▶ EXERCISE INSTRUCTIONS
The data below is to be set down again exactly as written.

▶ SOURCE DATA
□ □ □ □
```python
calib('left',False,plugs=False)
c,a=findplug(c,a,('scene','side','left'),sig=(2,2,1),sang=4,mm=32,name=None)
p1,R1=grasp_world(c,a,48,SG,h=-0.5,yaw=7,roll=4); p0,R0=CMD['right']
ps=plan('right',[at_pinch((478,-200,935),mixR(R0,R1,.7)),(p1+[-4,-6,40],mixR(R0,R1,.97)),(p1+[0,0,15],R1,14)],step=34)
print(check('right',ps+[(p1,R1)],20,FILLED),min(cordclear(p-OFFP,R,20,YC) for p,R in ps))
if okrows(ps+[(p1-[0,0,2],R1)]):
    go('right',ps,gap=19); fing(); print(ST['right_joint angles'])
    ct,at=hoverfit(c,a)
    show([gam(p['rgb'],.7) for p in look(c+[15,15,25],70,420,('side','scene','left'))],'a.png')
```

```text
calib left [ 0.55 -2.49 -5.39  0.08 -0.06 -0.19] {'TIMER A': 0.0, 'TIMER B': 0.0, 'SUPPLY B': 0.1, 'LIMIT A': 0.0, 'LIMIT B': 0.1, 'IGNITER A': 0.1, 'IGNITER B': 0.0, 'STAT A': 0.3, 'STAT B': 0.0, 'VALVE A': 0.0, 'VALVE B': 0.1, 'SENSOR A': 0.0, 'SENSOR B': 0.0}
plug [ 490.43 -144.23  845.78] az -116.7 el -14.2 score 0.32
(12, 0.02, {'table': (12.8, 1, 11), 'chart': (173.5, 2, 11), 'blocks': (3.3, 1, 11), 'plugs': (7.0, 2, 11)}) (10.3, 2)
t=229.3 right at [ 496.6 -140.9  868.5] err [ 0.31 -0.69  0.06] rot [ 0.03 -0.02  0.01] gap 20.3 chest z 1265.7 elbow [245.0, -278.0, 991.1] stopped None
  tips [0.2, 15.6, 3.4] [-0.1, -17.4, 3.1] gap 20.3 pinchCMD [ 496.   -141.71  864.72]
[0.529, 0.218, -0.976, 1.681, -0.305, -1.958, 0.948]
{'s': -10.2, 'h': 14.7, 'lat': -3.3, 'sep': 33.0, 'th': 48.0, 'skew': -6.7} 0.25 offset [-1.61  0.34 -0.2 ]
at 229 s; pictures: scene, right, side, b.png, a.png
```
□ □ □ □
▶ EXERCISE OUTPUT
```python
calib('left',False,plugs=False)
c,a=findplug(c,a,('scene','side','left'),sig=(2,2,1),sang=4,mm=32,name=None)
p1,R1=grasp_world(c,a,48,SG,h=-0.5,yaw=7,roll=4); p0,R0=CMD['right']
ps=plan('right',[at_pinch((478,-200,935),mixR(R0,R1,.7)),(p1+[-4,-6,40],mixR(R0,R1,.97)),(p1+[0,0,15],R1,14)],step=34)
print(check('right',ps+[(p1,R1)],20,FILLED),min(cordclear(p-OFFP,R,20,YC) for p,R in ps))
if okrows(ps+[(p1-[0,0,2],R1)]):
    go('right',ps,gap=19); fing(); print(ST['right_joint angles'])
    ct,at=hoverfit(c,a)
    show([gam(p['rgb'],.7) for p in look(c+[15,15,25],70,420,('side','scene','left'))],'a.png')
```

```text
calib left [ 0.55 -2.49 -5.39  0.08 -0.06 -0.19] {'TIMER A': 0.0, 'TIMER B': 0.0, 'SUPPLY B': 0.1, 'LIMIT A': 0.0, 'LIMIT B': 0.1, 'IGNITER A': 0.1, 'IGNITER B': 0.0, 'STAT A': 0.3, 'STAT B': 0.0, 'VALVE A': 0.0, 'VALVE B': 0.1, 'SENSOR A': 0.0, 'SENSOR B': 0.0}
plug [ 490.43 -144.23  845.78] az -116.7 el -14.2 score 0.32
(12, 0.02, {'table': (12.8, 1, 11), 'chart': (173.5, 2, 11), 'blocks': (3.3, 1, 11), 'plugs': (7.0, 2, 11)}) (10.3, 2)
t=229.3 right at [ 496.6 -140.9  868.5] err [ 0.31 -0.69  0.06] rot [ 0.03 -0.02  0.01] gap 20.3 chest z 1265.7 elbow [245.0, -278.0, 991.1] stopped None
  tips [0.2, 15.6, 3.4] [-0.1, -17.4, 3.1] gap 20.3 pinchCMD [ 496.   -141.71  864.72]
[0.529, 0.218, -0.976, 1.681, -0.305, -1.958, 0.948]
{'s': -10.2, 'h': 14.7, 'lat': -3.3, 'sep': 33.0, 'th': 48.0, 'skew': -6.7} 0.25 offset [-1.61  0.34 -0.2 ]
at 229 s; pictures: scene, right, side, b.png, a.png
```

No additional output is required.